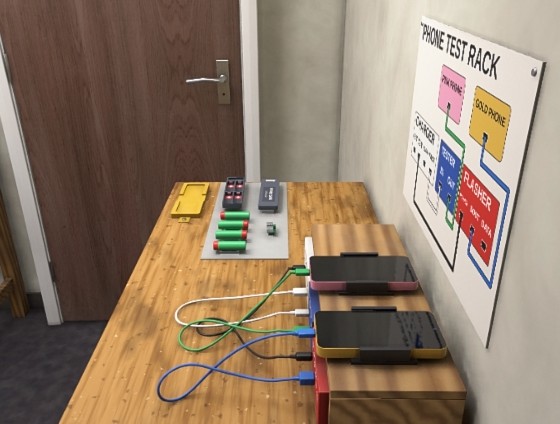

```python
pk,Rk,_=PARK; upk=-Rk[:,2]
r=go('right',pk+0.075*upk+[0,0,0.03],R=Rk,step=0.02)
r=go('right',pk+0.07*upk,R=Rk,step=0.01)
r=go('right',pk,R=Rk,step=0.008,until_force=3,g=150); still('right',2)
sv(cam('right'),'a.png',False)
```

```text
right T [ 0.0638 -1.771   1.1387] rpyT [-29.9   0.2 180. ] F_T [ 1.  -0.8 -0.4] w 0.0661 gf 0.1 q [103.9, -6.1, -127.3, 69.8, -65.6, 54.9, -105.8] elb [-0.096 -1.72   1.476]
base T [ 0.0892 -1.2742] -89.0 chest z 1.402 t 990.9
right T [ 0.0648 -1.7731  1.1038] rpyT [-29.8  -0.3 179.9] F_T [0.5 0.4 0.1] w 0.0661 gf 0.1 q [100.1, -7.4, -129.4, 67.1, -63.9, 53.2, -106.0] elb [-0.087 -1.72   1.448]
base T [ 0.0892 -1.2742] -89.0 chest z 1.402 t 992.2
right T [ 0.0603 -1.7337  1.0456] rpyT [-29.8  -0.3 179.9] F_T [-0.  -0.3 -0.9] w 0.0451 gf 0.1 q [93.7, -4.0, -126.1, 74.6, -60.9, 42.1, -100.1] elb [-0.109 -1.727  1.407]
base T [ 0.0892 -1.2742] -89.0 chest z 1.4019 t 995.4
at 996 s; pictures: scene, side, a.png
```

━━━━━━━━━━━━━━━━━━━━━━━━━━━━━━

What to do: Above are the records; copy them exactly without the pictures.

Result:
```python
pk,Rk,_=PARK; upk=-Rk[:,2]
r=go('right',pk+0.075*upk+[0,0,0.03],R=Rk,step=0.02)
r=go('right',pk+0.07*upk,R=Rk,step=0.01)
r=go('right',pk,R=Rk,step=0.008,until_force=3,g=150); still('right',2)
sv(cam('right'),'a.png',False)
```

```text
right T [ 0.0638 -1.771   1.1387] rpyT [-29.9   0.2 180. ] F_T [ 1.  -0.8 -0.4] w 0.0661 gf 0.1 q [103.9, -6.1, -127.3, 69.8, -65.6, 54.9, -105.8] elb [-0.096 -1.72   1.476]
base T [ 0.0892 -1.2742] -89.0 chest z 1.402 t 990.9
right T [ 0.0648 -1.7731  1.1038] rpyT [-29.8  -0.3 179.9] F_T [0.5 0.4 0.1] w 0.0661 gf 0.1 q [100.1, -7.4, -129.4, 67.1, -63.9, 53.2, -106.0] elb [-0.087 -1.72   1.448]
base T [ 0.0892 -1.2742] -89.0 chest z 1.402 t 992.2
right T [ 0.0603 -1.7337  1.0456] rpyT [-29.8  -0.3 179.9] F_T [-0.  -0.3 -0.9] w 0.0451 gf 0.1 q [93.7, -4.0, -126.1, 74.6, -60.9, 42.1, -100.1] elb [-0.109 -1.727  1.407]
base T [ 0.0892 -1.2742] -89.0 chest z 1.4019 t 995.4
at 996 s; pictures: scene, side, a.png
```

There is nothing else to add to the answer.